First angiogenesis model was a poly-(3-hydroxybutyrate-co-3-hydroxyvalerate (PHBV) synthetic vascular scaffold developed by combining electrospinning and 3D printing. Nanofibrous PHBV channels were capable of supporting human dermal microvascular endothelial cells (HDMEC) to adhere and create an endothelium monolayer within the channels. The use of the developed system as an in vitro platform to study angiogenesis was evaluated using Matrigel. The outgrowth of HDMECs was further analysed using a reconstructed human skin model which was also developed in the scope of this project.
The second model was developed via decellularisation of baby spinach leaves. The natural vascular structure of the leaves was then repopulated with HDMECs in the presence of helper human dermal fibroblasts, and their potential to promote angiogenesis was investigated using ex-ovo CAM assay. The decellularised spinach leaves were further assessed for their potential use as an in vitro angiogenesis model where outgrowth of HDMECs was analysed in response to VEGF and 2dDR.
The third synthetic model was developed via a combination of electrospinning and emulsion templating techniques. The developed 3D dynamic model was made of electrospun PHBV tube and polycaprolactone (PCL) polymerised high internal phase emulsion (PolyHIPE). The model was capable of supporting HAECs to form an endothelium-like monolayer within the tubular channel, and the outgrowth of HAECs was investigated in response to 2dDR and VEGF under static and dynamic conditions.
Then, as an alternative to the use of pro-angiogenic agents, I assessed the effectiveness of prevascularisation (use of pro-angiogenic cells) technique for promoting angiogenesis in ex-ovo CAM assay. I fabricated basic electrospun PHBV scaffolds and cellularised them with a combination of endothelial cells and fibroblasts to evaluate the potential of these cells to induce angiogenesis in vivo.

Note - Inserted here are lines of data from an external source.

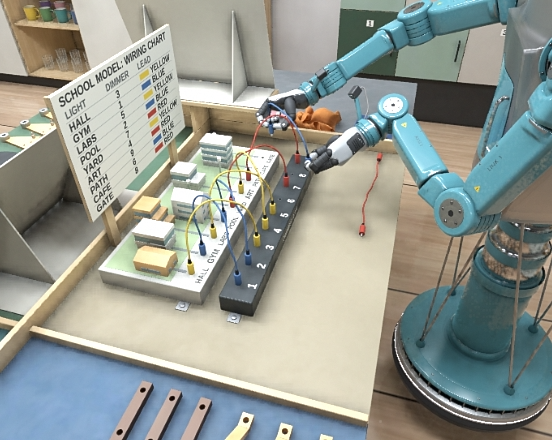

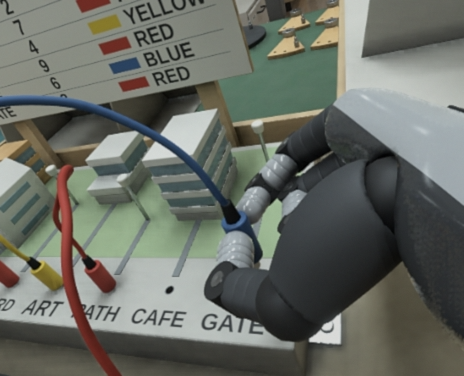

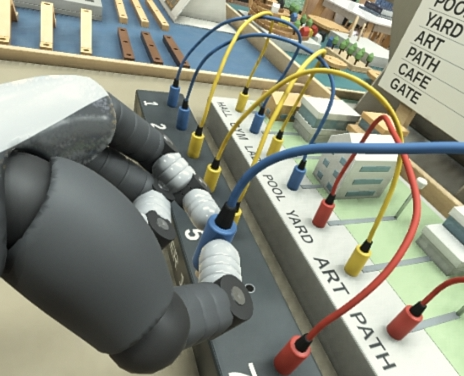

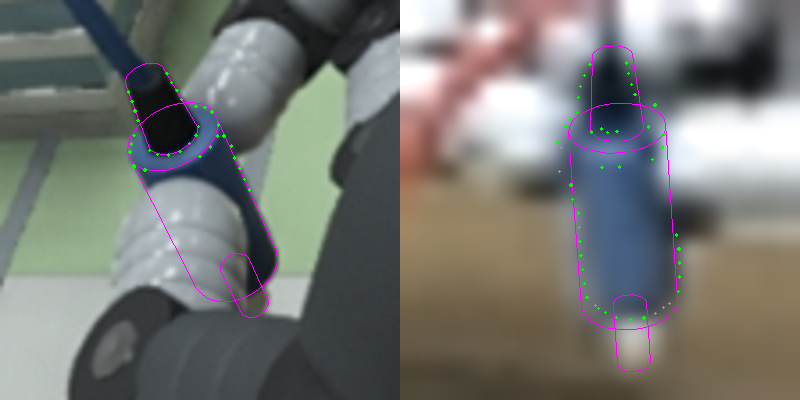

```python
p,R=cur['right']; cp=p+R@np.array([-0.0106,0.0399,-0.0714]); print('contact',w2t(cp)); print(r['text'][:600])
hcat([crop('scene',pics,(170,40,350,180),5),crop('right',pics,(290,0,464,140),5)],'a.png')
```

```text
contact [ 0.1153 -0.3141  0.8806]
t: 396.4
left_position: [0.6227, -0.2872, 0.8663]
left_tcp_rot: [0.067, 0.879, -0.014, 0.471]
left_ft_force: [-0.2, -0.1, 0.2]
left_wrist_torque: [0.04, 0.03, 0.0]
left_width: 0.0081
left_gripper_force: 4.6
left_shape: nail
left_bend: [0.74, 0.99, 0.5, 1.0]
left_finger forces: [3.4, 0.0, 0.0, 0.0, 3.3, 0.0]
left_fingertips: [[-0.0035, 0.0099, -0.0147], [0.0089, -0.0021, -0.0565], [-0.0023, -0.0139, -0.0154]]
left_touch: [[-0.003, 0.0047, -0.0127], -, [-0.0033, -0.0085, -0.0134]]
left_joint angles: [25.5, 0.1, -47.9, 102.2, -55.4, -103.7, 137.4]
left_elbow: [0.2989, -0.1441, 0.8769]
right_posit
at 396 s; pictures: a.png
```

Finally, in collaboration with my colleague, Betül Aldemir, we investigated an alternative use of the bilayer scaffolds manufactured by combining electrospinning and emulsion templating techniques, which was found very rapid and effective route to produce TE scaffolds that have the potential to be used in various tissue engineering and regenerative medicine applications. To explore the use of these scaffolds as a bilayer barrier membrane for guided tissue regeneration (GTR) applications, we explored the cell-occlusiveness of electrospun layer and the bone promoting properties of the PolyHIPE layer.